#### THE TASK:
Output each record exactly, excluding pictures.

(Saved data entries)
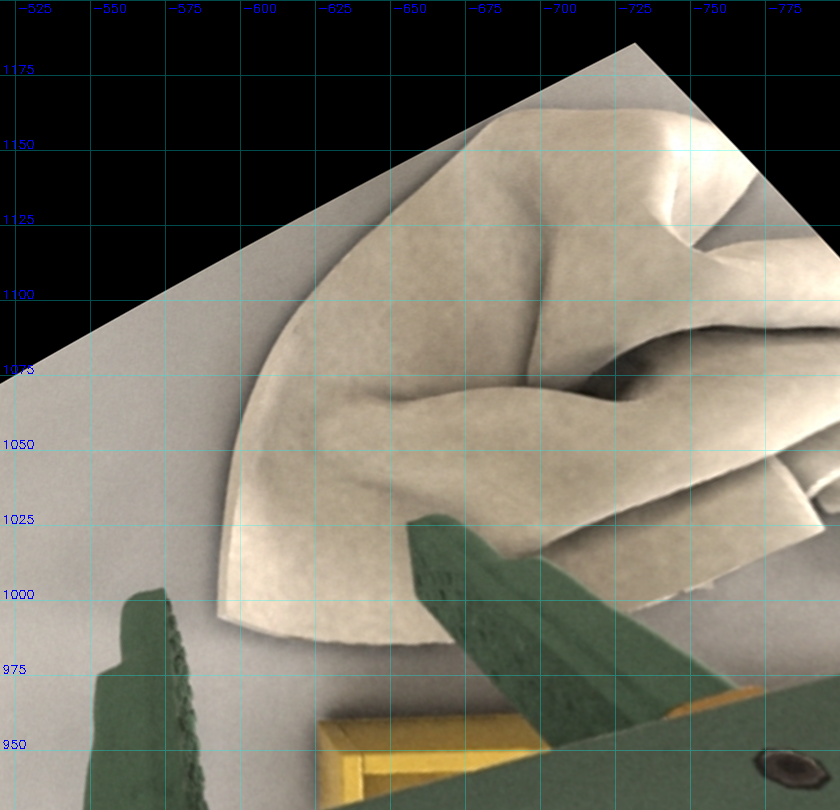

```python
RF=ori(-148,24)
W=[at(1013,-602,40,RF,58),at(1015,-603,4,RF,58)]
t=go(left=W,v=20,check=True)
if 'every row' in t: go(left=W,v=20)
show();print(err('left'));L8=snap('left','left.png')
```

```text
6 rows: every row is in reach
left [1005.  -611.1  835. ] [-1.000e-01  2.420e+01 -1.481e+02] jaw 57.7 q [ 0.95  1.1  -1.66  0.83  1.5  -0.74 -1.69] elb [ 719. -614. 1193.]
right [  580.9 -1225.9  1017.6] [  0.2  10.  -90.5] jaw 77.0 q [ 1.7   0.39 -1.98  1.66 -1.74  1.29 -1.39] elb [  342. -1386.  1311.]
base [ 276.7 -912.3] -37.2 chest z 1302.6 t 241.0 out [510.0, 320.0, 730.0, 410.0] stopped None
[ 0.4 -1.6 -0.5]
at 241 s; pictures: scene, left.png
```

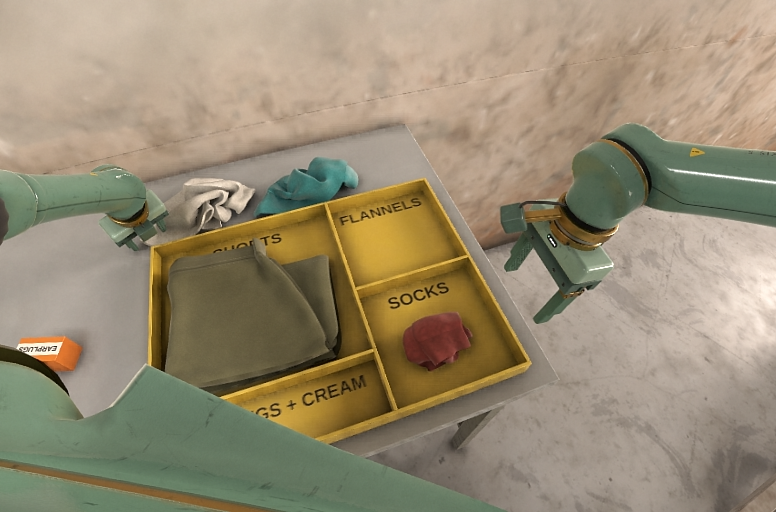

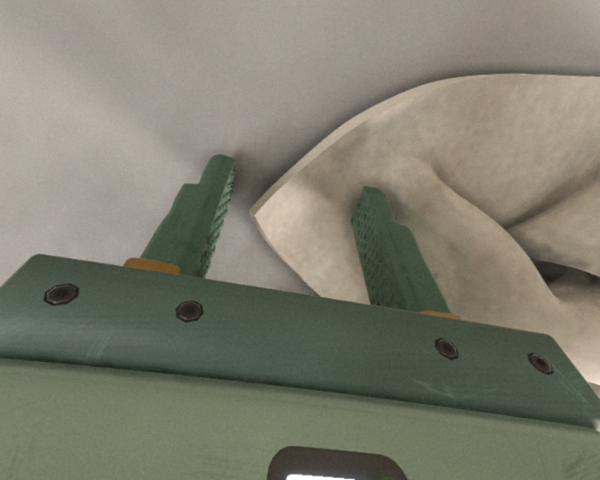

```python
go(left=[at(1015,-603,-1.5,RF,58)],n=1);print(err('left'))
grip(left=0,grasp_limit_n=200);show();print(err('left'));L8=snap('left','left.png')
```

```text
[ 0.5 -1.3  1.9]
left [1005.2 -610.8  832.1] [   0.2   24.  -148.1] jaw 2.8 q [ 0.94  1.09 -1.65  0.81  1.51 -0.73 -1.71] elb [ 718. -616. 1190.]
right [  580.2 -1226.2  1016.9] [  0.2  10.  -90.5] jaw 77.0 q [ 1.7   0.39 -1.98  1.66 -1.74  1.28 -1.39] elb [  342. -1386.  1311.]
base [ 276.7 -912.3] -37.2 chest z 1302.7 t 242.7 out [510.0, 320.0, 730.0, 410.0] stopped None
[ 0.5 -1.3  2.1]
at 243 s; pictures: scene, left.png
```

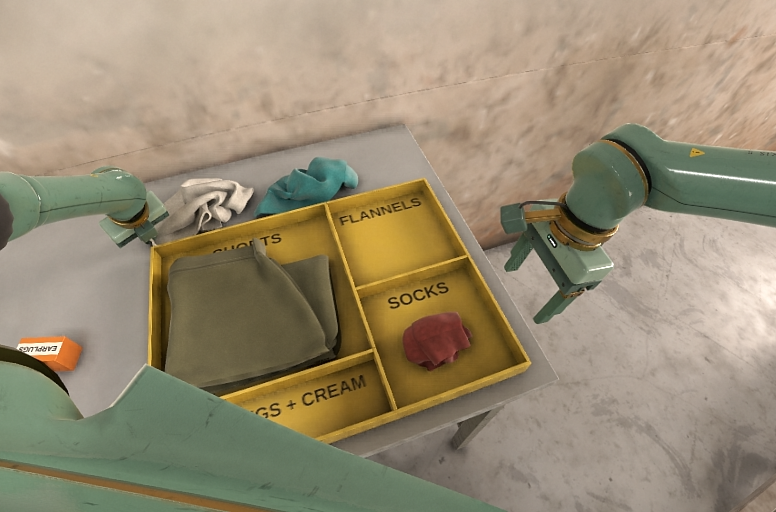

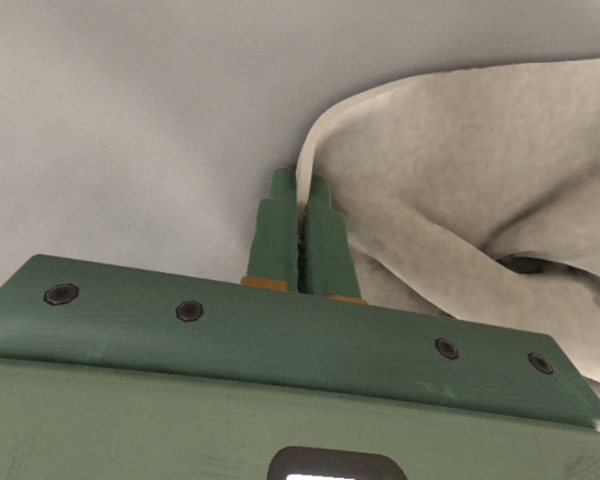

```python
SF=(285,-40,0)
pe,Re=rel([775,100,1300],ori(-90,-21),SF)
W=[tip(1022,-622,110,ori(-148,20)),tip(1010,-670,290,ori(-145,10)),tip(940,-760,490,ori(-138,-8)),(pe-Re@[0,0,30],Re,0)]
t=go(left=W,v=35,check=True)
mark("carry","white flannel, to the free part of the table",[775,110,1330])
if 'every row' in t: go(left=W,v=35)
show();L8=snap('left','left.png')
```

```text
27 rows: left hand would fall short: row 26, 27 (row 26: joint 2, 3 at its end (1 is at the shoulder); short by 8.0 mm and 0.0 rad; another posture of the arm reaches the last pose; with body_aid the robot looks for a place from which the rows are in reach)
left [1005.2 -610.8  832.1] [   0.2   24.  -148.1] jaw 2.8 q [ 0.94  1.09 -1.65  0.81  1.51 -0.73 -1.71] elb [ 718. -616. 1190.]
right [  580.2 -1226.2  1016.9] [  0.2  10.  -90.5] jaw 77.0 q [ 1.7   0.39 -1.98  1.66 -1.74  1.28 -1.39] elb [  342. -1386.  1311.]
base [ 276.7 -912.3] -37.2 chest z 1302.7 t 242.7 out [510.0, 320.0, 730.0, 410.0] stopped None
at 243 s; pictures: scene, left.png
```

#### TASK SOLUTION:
```python
RF=ori(-148,24)
W=[at(1013,-602,40,RF,58),at(1015,-603,4,RF,58)]
t=go(left=W,v=20,check=True)
if 'every row' in t: go(left=W,v=20)
show();print(err('left'));L8=snap('left','left.png')
```

```text
6 rows: every row is in reach
left [1005.  -611.1  835. ] [-1.000e-01  2.420e+01 -1.481e+02] jaw 57.7 q [ 0.95  1.1  -1.66  0.83  1.5  -0.74 -1.69] elb [ 719. -614. 1193.]
right [  580.9 -1225.9  1017.6] [  0.2  10.  -90.5] jaw 77.0 q [ 1.7   0.39 -1.98  1.66 -1.74  1.29 -1.39] elb [  342. -1386.  1311.]
base [ 276.7 -912.3] -37.2 chest z 1302.6 t 241.0 out [510.0, 320.0, 730.0, 410.0] stopped None
[ 0.4 -1.6 -0.5]
at 241 s; pictures: scene, left.png
```



```python
go(left=[at(1015,-603,-1.5,RF,58)],n=1);print(err('left'))
grip(left=0,grasp_limit_n=200);show();print(err('left'));L8=snap('left','left.png')
```

```text
[ 0.5 -1.3  1.9]
left [1005.2 -610.8  832.1] [   0.2   24.  -148.1] jaw 2.8 q [ 0.94  1.09 -1.65  0.81  1.51 -0.73 -1.71] elb [ 718. -616. 1190.]
right [  580.2 -1226.2  1016.9] [  0.2  10.  -90.5] jaw 77.0 q [ 1.7   0.39 -1.98  1.66 -1.74  1.28 -1.39] elb [  342. -1386.  1311.]
base [ 276.7 -912.3] -37.2 chest z 1302.7 t 242.7 out [510.0, 320.0, 730.0, 410.0] stopped None
[ 0.5 -1.3  2.1]
at 243 s; pictures: scene, left.png
```



```python
SF=(285,-40,0)
pe,Re=rel([775,100,1300],ori(-90,-21),SF)
W=[tip(1022,-622,110,ori(-148,20)),tip(1010,-670,290,ori(-145,10)),tip(940,-760,490,ori(-138,-8)),(pe-Re@[0,0,30],Re,0)]
t=go(left=W,v=35,check=True)
mark("carry","white flannel, to the free part of the table",[775,110,1330])
if 'every row' in t: go(left=W,v=35)
show();L8=snap('left','left.png')
```

```text
27 rows: left hand would fall short: row 26, 27 (row 26: joint 2, 3 at its end (1 is at the shoulder); short by 8.0 mm and 0.0 rad; another posture of the arm reaches the last pose; with body_aid the robot looks for a place from which the rows are in reach)
left [1005.2 -610.8  832.1] [   0.2   24.  -148.1] jaw 2.8 q [ 0.94  1.09 -1.65  0.81  1.51 -0.73 -1.71] elb [ 718. -616. 1190.]
right [  580.2 -1226.2  1016.9] [  0.2  10.  -90.5] jaw 77.0 q [ 1.7   0.39 -1.98  1.66 -1.74  1.28 -1.39] elb [  342. -1386.  1311.]
base [ 276.7 -912.3] -37.2 chest z 1302.7 t 242.7 out [510.0, 320.0, 730.0, 410.0] stopped None
at 243 s; pictures: scene, left.png
```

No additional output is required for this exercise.